North America Industrial Classification System (NAICS)
Of particular importance when assessing industries that have a frequent and/or high consequence of combustible dust explosions and fires is an understanding of the North America Industrial Classification System (NAICS), that OSHA utilizes in Appendix D-1 of the Combustible Dust NEP.

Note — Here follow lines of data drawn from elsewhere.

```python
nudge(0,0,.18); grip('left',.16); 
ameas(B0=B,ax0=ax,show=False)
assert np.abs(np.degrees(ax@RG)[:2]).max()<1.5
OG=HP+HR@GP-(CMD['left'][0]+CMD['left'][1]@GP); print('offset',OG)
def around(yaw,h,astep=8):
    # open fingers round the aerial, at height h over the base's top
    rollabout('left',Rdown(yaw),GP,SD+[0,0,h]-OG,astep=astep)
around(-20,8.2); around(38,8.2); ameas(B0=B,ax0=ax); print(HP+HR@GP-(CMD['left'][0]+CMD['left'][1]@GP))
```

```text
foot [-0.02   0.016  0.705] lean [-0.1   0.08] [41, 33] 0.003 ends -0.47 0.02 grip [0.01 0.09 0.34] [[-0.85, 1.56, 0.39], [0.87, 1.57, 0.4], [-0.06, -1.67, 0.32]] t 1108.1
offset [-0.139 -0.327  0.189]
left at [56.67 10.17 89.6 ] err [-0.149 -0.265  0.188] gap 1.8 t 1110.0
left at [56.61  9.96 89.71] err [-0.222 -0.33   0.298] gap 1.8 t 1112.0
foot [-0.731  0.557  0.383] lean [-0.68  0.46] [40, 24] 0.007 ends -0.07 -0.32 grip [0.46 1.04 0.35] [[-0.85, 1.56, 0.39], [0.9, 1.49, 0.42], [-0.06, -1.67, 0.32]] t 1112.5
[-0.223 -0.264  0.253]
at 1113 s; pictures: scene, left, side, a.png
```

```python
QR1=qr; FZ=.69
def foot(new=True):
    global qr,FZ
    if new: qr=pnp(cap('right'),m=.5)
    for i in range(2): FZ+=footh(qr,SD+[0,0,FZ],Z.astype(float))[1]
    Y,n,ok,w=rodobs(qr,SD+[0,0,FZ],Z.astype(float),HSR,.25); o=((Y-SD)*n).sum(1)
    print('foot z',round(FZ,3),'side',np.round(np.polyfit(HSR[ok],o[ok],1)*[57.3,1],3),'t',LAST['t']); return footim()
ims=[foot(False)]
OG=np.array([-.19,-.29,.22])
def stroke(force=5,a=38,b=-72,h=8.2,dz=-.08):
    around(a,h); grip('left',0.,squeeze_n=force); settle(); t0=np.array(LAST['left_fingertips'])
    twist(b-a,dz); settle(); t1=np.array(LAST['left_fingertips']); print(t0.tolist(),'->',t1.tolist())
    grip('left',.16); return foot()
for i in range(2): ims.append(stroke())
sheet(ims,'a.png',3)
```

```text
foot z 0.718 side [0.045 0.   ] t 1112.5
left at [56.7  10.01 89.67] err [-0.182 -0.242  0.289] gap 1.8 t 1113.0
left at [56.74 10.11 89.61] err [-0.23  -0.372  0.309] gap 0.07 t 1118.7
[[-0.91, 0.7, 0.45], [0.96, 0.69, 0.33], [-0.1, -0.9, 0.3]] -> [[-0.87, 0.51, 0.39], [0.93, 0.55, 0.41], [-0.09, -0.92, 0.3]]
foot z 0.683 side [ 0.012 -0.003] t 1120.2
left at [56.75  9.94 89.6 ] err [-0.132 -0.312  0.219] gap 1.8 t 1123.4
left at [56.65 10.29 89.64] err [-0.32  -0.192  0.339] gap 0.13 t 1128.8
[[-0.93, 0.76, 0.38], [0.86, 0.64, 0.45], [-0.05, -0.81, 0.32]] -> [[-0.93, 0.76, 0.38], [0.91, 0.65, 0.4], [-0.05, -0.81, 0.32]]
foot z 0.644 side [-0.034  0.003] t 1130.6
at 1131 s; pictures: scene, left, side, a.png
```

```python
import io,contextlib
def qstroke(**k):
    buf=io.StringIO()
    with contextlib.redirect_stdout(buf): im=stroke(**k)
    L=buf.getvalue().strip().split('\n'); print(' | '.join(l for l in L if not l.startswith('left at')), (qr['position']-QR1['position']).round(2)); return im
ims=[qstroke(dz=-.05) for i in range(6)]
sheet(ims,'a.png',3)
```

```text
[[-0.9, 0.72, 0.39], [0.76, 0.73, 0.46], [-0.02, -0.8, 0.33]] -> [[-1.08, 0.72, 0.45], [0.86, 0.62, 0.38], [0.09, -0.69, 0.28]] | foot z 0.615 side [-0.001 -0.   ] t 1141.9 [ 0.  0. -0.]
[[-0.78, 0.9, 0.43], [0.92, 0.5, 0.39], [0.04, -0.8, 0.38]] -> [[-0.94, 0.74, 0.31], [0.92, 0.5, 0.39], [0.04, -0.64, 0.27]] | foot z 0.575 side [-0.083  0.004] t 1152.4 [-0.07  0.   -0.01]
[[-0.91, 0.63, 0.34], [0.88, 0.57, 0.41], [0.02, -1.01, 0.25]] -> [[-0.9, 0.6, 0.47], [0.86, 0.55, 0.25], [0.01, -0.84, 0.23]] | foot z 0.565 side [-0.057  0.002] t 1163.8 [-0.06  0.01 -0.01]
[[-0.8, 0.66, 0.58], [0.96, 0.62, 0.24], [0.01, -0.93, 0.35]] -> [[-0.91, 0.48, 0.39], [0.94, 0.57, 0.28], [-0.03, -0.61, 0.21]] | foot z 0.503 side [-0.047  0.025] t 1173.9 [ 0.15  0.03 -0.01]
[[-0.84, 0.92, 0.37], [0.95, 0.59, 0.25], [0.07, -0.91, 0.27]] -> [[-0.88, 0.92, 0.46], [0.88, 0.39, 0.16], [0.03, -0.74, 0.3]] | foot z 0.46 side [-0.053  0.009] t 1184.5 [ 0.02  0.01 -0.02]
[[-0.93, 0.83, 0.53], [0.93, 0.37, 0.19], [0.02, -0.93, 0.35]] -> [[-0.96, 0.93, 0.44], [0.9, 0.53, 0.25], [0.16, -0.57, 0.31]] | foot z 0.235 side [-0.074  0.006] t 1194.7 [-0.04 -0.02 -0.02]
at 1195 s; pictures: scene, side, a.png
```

NAICS is a six digit hierarchical industry coding and classification system that the Bureau of Labor and the U.S Census Bureau also utilizes to measure economic activity in the United States. It enables policy-makers across a wide spectrum of government to understand the business cycle and how it relates to the flow of trade.

U.S. NAICS example

  • Sector 33 Manufacturing
    • Subsector 339 Miscellaneous Manufacturing
      • Industry Group 3399 Other Miscellaneous Manufacturing
        • Industry 33994 Office Supplies (except Paper) Manufacturing
          • U. S. Industry 339941 Pen and Mechanical Pencil Manufacturing
Older Standard Industrial Classification (SIC) system
NAICS groups are divided into 20 sectors, with five sectors goods-producing and fifteen services-producing sectors. The NAICS system replaced the older Standard Industrial Classification (SIC) system beginning in 1997. Additionally, there are 474 NAICS industries in the manufacturing sector from a total of 1,170 NAICS industries in contrast to the 1,004 found in the previous SIC.

A confusing aspect of the 2006 Chemical Safety Board, Combustible Dust Hazard Study is that the data spreadsheet referenced combustible dust incidents from 1980-2005 with the old SIC system. For the user of the data, it very difficult to ascertain the specific national industry that experienced combustible dust accidents. In contrast, OSHA began using the North American Industry Classification System (NAICS) for industry identification back in January 2003.

In addition to Appendix D-1, with the listing of 17 manufacturing NAICS in the OSHA NEP, there is Appendix D-2, listing another 50 manufacturing NAICS. OSHA believes these industries may have potential for combustible dust explosions/fires instead of a high frequency rate like in D-1.

Invisible Industries
This is where the problem arises, in solely relying on the OSHA Combustible Dust NEP as a yardstick for whether or not a manufacturing facility has a dust problem or not. The Combustible Dust Policy Institute has discovered through intensive research utilizing media reports and interviews over the past six months that 64% of the 70 combustible dust related explosions and fires since the Imperial Sugar Refinery explosion are not listed in Appendix D-1/D-2 NAICS list of the OSHA Combustible Dust National Emphasis Program (NEP).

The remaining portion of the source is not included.